In early October, Julio had met with an asylum officer for what’s known as a credible fear interview. According to the report of that interview, which Julio provided to ProPublica, the asylum officer not only asked him why he fled El Salvador, but whether he had a criminal record. Among the questions were: Have you ever committed a crime in any country? Have you ever harmed someone for any reason? Even if you did not want to, have you ever helped someone else harm people? Have you ever been arrested or convicted of a crime? Have you ever been a member of a gang?

Julio answered no to all of them. The asylum officer who conducted the interview deemed Julio’s account credible, and, even more significantly, indicated that she had been provided no derogatory information or criminal records that would automatically bar Julio from winning asylum.

The discrepancy reflects differences in the legal standards for asylum and family separation. While the asylum officer’s decision is subject to review by a judge, the Border Patrol’s decision to take away Julio’s child was not.

“I don’t know what information, if any, they really have on Julio,” his attorney, Evangelista, said. “They have total discretion when it comes to separating him from his child. They can do what they want. And they don’t have to explain why.”

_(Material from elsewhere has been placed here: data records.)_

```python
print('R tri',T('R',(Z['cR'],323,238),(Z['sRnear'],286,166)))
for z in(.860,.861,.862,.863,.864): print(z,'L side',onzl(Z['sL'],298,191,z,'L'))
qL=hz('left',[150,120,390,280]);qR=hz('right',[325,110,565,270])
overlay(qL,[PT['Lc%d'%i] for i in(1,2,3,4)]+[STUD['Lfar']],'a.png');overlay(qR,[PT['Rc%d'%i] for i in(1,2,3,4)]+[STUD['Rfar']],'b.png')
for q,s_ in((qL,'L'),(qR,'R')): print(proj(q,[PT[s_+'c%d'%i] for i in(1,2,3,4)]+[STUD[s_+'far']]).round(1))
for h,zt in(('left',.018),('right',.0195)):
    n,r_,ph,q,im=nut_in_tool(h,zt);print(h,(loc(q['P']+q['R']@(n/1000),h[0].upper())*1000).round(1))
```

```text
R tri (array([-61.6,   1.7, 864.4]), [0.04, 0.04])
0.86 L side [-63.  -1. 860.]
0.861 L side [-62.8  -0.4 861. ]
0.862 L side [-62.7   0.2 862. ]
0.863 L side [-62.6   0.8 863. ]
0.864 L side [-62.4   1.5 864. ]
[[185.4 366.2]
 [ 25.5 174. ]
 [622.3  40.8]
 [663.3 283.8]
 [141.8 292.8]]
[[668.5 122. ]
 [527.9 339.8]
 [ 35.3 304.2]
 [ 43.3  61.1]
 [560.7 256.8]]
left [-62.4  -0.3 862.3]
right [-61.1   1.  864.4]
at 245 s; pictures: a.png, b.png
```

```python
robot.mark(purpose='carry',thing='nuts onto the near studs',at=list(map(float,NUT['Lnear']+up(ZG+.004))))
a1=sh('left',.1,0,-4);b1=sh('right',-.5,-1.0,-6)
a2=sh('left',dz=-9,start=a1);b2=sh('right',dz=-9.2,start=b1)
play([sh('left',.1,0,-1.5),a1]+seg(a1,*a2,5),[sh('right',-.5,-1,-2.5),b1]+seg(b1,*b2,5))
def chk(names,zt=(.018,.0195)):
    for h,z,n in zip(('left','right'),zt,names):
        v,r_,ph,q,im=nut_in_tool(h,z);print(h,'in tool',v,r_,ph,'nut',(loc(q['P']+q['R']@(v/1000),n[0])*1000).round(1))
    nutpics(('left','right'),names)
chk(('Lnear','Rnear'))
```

Julio said his own father had abandoned him when he was about Brayan’s age. Then his mother left for the United States when he was 7. He said he vowed never to do the same thing to Brayan, which is why he didn’t leave the boy behind in El Salvador. He wonders now whether that was a mistake. In every phone call with Brayan, Julio says, he feels his son slowly slipping away.

“He tells me: ‘You’re not my Papa anymore. I have a new Papa,’” Julio said of his son, adding: “He doesn’t even call me Papa. He calls me Papi. I never taught him that word.”

Back in New York, Ziesemer said she worries family separations may be beginning all over again.

Sitting with Brayan in her office, she said, brought back the faces of the 400 or so separated kids who had shuffled through over the summer. As Catholic Charities’ point person during the crisis, she said she came to know every single one of those kids by name. One 9-year-old girl went into a full panic attack when she was asked to step into a room without her sister because she thought Ziesemer was going to take her sister away like officials had taken her mother. “At one point, we had to have a meeting with the entire office to explain why the conference room was full of all these wailing kids,” she said.

Catholic Charities, the ACLU and several other large immigrant advocacy groups took the lead in putting the families together again; working the phones to find parents who were still in immigration detention and dispatching colleagues to Central America to track down parents who had already been deported. In addition to the “huge, heavy lift” of reunification, Ziesemer said, there was a crush of calls and emails from Congress, consulates and the media — all seeking information about the separations.

Ziesemer said she and her team worked around the clock for months, and though there are still several dozen kids awaiting reunification, she thought things were winding down. That’s when she began seeing new cases, like Brayan’s, which had some of the same hallmarks of the old ones.

Ziesemer didn’t know much about Brayan, except the little bit of information she’d gotten from him during their meeting. So I shared with her some of the things I’d learned about him from his family: that he could eat four hard-boiled eggs in one sitting; that he loved Lightning McQueen, a character from the Pixar movie “Cars”; and that he had a dog, Lucky, whom he insisted on seeing during every WhatsApp video call with his mother. His grandmother in Austin had fixed up a bedroom for him, filled with Mickey Mouse dolls, remote-control cars and winter coats. I told Ziesemer how distraught Brayan’s father was that his son called him “Papi.”

“A couple of weeks is a long time for a kid his age,” she said about Brayan. “They start losing attachments to people, even their parents.”